We're used to thinking of that fight as a sustained worldwide
effort to get the perpetrators and would-be perpetrator off the
street. This is an important preoccupation, and we will
never lose sight of it.
But places
that combine desperate social and economic circumstances with
a failure of
government to police its own territory can often
provide nurturing environments for terrorist groups, and for insurgents
and criminals. The failure of governments to control their own
territory creates potential power vacuums that open opportunities
for those who hate.
- We count
approximately 50 countries that have such "stateless
zones." In half of these, terrorist groups are thriving. Al-QA`ida
and extremists like the Taliban, operating in the Afghanistan-Pakistan
border area, are well known examples.
As the war
on terrorism progresses, terrorists will be driven from their
safe havens
to seek new hideouts where they can undertake
training, planning, and staging without interference from government
authorities. The prime candidates for new "no man's lands" are
remote, rugged regions where central governments have no consistent
reach and where socioeconomic problems are rife.
Many factors
play into the struggle to eradicate stateless zones and dry up
the wellsprings
of disaffection.
- Population
trends. More than half of the Middle East's population
is under the age of 22. "Youth bulges," or excessive numbers
of unemployed young people, are historical markers for increased
risk of political violence and recruitment into radical causes. The
disproportionate rise of young age cohorts will be particularly
pronounced in Iraq, followed by Syria, Kuwait, Iran and Saudi
Arabia.
- Infectious
disease. The HIV/AIDS pandemic remains a global
humanitarian crisis that also endangers social and political
stability. Although Africa currently has the greatest number
of HIV/AIDS casesmore than 29 million infectedthe
disease is spreading rapidly. Last year, I warned about rising
infection rates in Russia, China, India, and the Caribbean. But
the virus is also gaining a foothold in the Middle East and North
Africa, where governments may be lulled into overconfidence by
the protective effects of social and cultural conservatism.
- Humanitarian
need. Need will again outpace international pledges
for assistance. Sub-Saharan Africa and such conflict-ravaged
places like Chechnya, Tajikistan, and the Palestinian Occupied
Territories will compete for aid against assistance to Iraq and
Afghanistan. Only 40 percent of UN funding requirements for
2003 had been met for the five most needy countries in Africa.
- Food insecurity. More
than 840 million people are undernourished worldwide, a number
that had fallen in the first half of the
1990s but in now on the increase. USDA estimates the food aid
needed to meet annual recommended minimum nutrition levels at
almost 18 million metric tons, far above the recent average of
11 million tons donated per annum.
And I'll take this opportunity to remind you, Mr.
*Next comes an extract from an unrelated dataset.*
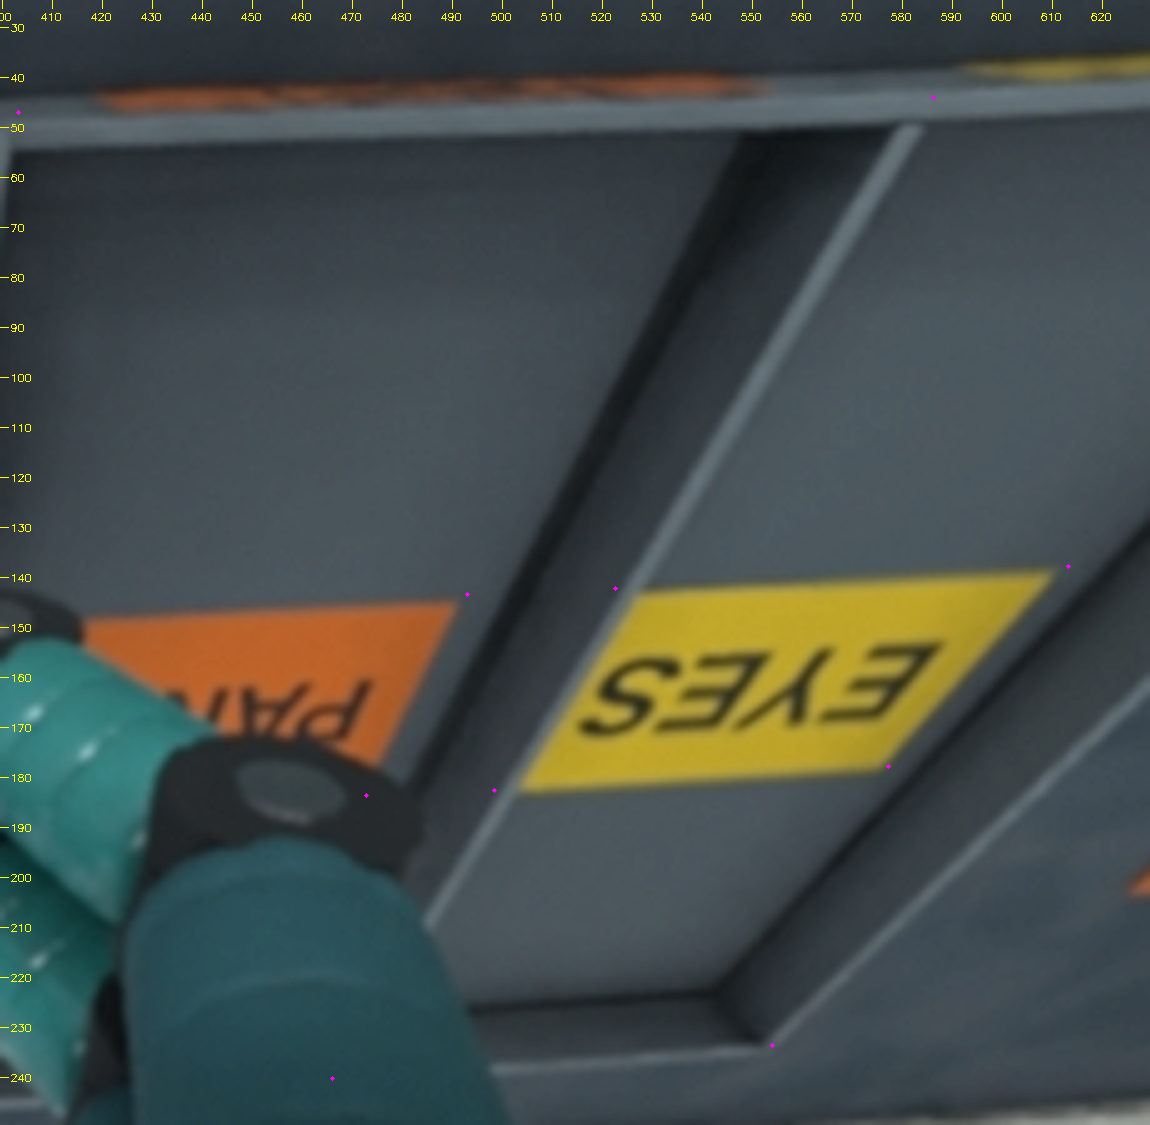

Chairman, of
the continued threat the global narcotics industry poses to the
United States.
- As evident by the doubling of the Afghan opium crop in 2003,
the narcotics industry is capable of moving quickly to take advantage
of opportunities presented by the absence of effective government
authority.
- Although the linkages between the drug trade and terrorism
are generally limited on a global basis, trafficking organizations
in Afghanistan and Colombia pose significant threats to stability
in these countries and constitute an important source of funding
for terrorist activity by local groups.
- This combination of flexibility and ability to undermine effective
governmental institutions means that dealing with the narcotics
challenge requires a truly global response.
And that, Mr.
Chairman, concludes my formal remarks. I welcome
any questions or comments you and the members may have for me.